WEDNESDAY evening Edgar Highley arrived home at six o’clock. Hilda was just leaving. He knew she liked this job. Why not? A house that stayed neat; no mistress to constantly give orders; no children to clutter it.



No children. He went into the library, poured a Scotch and watched from the window as Hilda disappeared down the street.

He had gone into medicine because his own mother had died in childbirth. His birth. “Your mother wanted you so much,” his father had told him again and again. “She knew she was risking her life, but she didn’t care.”

Sitting in the chemist’s shop in Brighton, watching his father prepare prescriptions, asking questions: “What is that? What will that pill do? Why do you put caution labels on those bottles?”

He’d gone to medical school, finished in the top ten percent of his class. He’d interned at Christ Hospital in Devon, with its magnificent research laboratory. He’d become a member of staff;

his reputation as an obstetrician had grown rapidly. But his project had been held back by his inability to test it.
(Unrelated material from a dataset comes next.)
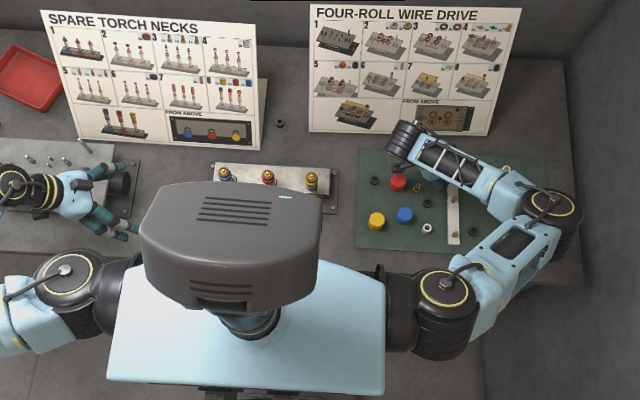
At twenty-seven he'd married Claire, a distant cousin of the earl of Sussex. She was infinitely superior to him in social background, but his growing reputation had been the leveler. And what incredible ignominy. He who dealt in birth and fertility had married a barren woman.
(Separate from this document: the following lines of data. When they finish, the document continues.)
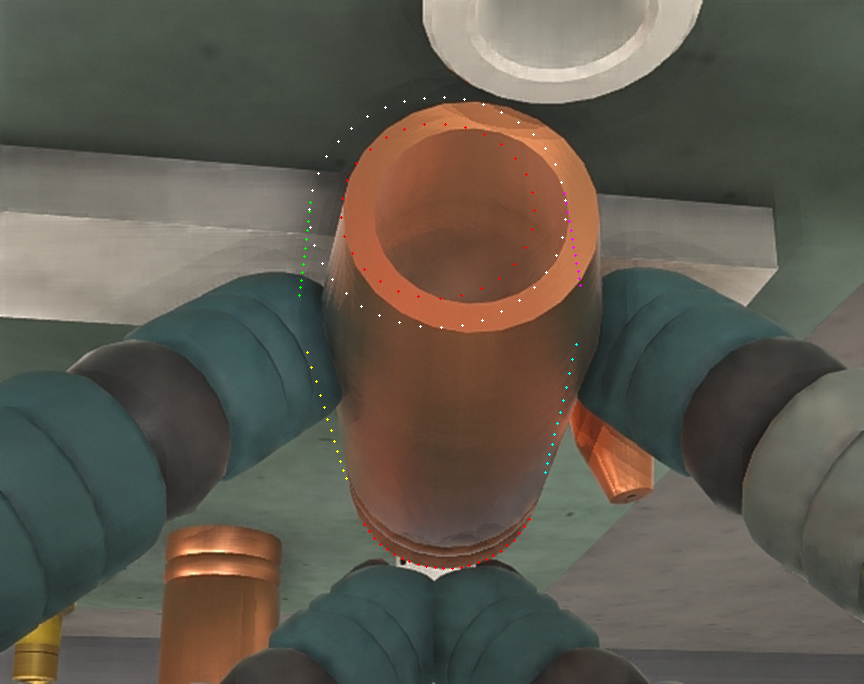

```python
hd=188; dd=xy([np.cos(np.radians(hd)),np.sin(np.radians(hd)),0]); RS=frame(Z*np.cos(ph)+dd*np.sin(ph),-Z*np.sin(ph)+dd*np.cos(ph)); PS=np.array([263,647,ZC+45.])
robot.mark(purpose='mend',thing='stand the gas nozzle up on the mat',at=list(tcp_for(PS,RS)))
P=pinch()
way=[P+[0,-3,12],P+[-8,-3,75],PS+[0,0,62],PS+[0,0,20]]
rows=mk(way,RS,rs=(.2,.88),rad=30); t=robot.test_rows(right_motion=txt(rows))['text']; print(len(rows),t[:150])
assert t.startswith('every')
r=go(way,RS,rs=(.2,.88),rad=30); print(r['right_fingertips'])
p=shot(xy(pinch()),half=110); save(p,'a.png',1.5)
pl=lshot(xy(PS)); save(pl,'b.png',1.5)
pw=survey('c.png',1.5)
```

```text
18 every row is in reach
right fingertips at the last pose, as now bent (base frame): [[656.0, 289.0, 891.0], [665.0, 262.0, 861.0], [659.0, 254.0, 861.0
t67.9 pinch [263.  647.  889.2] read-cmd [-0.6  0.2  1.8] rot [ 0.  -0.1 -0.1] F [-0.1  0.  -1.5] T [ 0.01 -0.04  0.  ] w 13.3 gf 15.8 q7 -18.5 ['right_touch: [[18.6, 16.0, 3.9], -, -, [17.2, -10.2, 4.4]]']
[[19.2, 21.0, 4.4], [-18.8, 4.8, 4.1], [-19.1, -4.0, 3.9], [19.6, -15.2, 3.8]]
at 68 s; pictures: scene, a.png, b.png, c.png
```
When had he started to hate Claire? It took a long time-seven years. It was when he realized that her disappointment was faked; that she'd known all along that she could not conceive.

Impatiently he turned from the window. It would be another cold, wind-filled night. When all this was over, he'd take a vacation. He was losing his grip on his nerves. He had nearly given himself away this morning when Gertrude told him that Edna had phoned in sick. He'd grasped the desk, watched his knuckles whiten. Then he'd realized: Gertrude was covering for her friend.
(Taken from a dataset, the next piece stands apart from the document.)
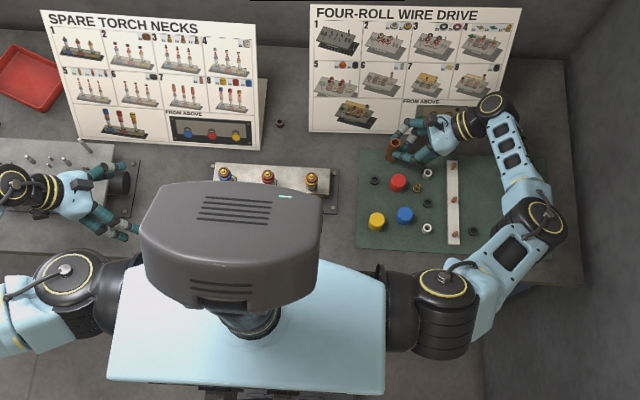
The missing shoe. This morning he'd gone to the hospital soon after dawn and once again searched the parking lot and the office. Had Vangie been wearing it when she came into his office Monday night? He couldn't be sure. The other shoe, the right one, was still in his bag in the trunk of the car.

Even if the police started an investigation into Vangie's death, there was no evidence against him. Her file in the office could bear intensive scrutiny. All the true records of the special cases were here in the wall safe, and he defied anyone to locate that safe. It wasn't even in the original plans of the house.

Anyway, no one had any reason to suspect him-no one except Katie DeMaio.

Fukhito had come in to see him just as he was locking up tonight. He'd said, "Mrs. DeMaio was asking a lot of questions. Is it possible that they don't believe Mrs. Lewis committed suicide?"

"I really don't know." He'd enjoyed Fukhito's nervousness.

"The interview you gave to that magazine comes out tomorrow?"

"Yes. But I gave them the impression I use a number of psychiatric consultants. Your name will not appear in the article."

"Still, it's going to put the spotlight on us."

"On yourself. Isn't that what you're saving, Doctor?"

He'd almost laughed aloud at the troubled, guilty look on Fukhito's face. Now, finishing his Scotch, he realized that he had been overlooking another avenue of escape. If the police concluded that Vangie had been murdered, if they did investigate Wesdake, he could reluctantly suggest that they interrogate Dr. Fukhito. Especially in view of his past. After all, Fukhito was the last person known to have seen Vangie Lewis alive.